- Wonders of Life titlecard
- Genre: Documentary series
- Presented by: Brian Cox
- Country of origin: United Kingdom
- Original language: English
- No. of series: 1
- No. of episodes: 5

Production
- Executive producer: Andrew Cohen
- Running time: 60 minutes

Original release
- Network: BBC Two BBC HD
- Release: 27 January – 24 February 2013

Related
- Wonders of the Universe (2011); Human Universe (2014);

= Wonders of Life (TV series) =

2013 British television series

Wonders of Life is a 2013 television documentary series presented by physicist Brian Cox. The series was produced by the BBC and Chinese state television network CCTV-9 and aired in the United Kingdom from 27 January 2013 at 9:00 pm on BBC Two. An accompanying book with the same title was also published.

==Episodes==

===1. "What is Life?"===
Brian Cox journeys to Southeast Asia to see how life began on Earth and how the flow of energy created and supports life.

===2. "Expanding Universe"===
In the second episode, Brian travels to the U.S. to showcase how the laws of science allowed senses to arise.
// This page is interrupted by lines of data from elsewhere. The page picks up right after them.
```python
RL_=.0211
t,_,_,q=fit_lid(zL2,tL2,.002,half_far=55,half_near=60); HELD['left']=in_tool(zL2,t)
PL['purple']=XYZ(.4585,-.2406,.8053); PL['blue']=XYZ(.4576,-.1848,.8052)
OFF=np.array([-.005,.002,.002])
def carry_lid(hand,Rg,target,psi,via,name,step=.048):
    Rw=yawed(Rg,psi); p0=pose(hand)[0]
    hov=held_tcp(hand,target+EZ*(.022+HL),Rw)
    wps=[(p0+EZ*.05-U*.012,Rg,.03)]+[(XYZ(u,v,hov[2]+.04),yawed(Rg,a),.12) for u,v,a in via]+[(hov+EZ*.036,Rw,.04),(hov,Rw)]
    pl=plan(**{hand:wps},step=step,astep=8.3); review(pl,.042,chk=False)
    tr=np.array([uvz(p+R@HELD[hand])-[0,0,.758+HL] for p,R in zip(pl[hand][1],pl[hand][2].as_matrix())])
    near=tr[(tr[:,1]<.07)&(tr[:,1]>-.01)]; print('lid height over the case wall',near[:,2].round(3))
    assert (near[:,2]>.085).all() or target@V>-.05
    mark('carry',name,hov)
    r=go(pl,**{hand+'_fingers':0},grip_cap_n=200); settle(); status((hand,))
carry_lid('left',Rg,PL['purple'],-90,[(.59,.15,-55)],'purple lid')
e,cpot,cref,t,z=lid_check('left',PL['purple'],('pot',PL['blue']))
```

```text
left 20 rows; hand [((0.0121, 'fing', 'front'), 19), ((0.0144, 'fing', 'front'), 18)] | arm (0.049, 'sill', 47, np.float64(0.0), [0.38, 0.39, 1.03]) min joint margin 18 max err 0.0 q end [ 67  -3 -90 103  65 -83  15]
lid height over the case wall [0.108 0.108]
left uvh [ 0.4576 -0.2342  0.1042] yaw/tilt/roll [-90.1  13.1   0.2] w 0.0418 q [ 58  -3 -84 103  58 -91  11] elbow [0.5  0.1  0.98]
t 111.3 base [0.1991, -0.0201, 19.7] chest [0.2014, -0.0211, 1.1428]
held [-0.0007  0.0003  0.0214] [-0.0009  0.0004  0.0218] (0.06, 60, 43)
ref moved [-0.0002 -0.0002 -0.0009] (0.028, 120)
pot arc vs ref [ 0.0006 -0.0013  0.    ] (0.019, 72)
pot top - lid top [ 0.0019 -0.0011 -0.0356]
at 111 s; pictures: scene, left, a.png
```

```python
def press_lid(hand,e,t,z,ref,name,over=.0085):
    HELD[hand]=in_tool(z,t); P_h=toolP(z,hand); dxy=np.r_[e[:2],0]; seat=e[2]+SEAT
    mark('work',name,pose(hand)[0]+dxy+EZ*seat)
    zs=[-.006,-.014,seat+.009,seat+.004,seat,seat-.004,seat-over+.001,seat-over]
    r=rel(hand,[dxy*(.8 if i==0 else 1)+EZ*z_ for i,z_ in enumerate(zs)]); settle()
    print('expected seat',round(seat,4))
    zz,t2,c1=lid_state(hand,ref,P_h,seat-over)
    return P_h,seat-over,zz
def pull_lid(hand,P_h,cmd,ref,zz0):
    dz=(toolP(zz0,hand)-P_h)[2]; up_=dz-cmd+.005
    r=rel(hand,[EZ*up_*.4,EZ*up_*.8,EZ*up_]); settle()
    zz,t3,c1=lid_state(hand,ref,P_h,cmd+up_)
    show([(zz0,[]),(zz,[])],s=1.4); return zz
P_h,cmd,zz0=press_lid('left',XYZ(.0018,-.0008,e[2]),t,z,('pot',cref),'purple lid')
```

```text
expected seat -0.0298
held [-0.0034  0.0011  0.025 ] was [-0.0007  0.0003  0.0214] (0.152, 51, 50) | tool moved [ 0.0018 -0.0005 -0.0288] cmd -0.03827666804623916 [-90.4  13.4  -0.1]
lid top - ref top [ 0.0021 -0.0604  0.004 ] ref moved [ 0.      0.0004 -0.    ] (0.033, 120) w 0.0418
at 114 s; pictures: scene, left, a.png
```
===3. "Endless Forms Most Beautiful"===
Brian travels to Africa and Madagascar to analyse why Earth is a fertile place and how it allows complex life to exist.

===4. "Size Matters"===
The fourth episode sees Brian in Australia, looking at how the size of each plant and animal affects how long it can survive.

===5. "Home"===
In the final episode, Cox travels to Mexico to explain what makes Earth a home for life and ask what ingredients were required for complex life to begin.

==Merchandise==
The Region 2 DVD discs were released on 4 March 2013.

A book related to the series was authored by Andrew Cohen and Brian Cox. The book was published on 24 January 2013.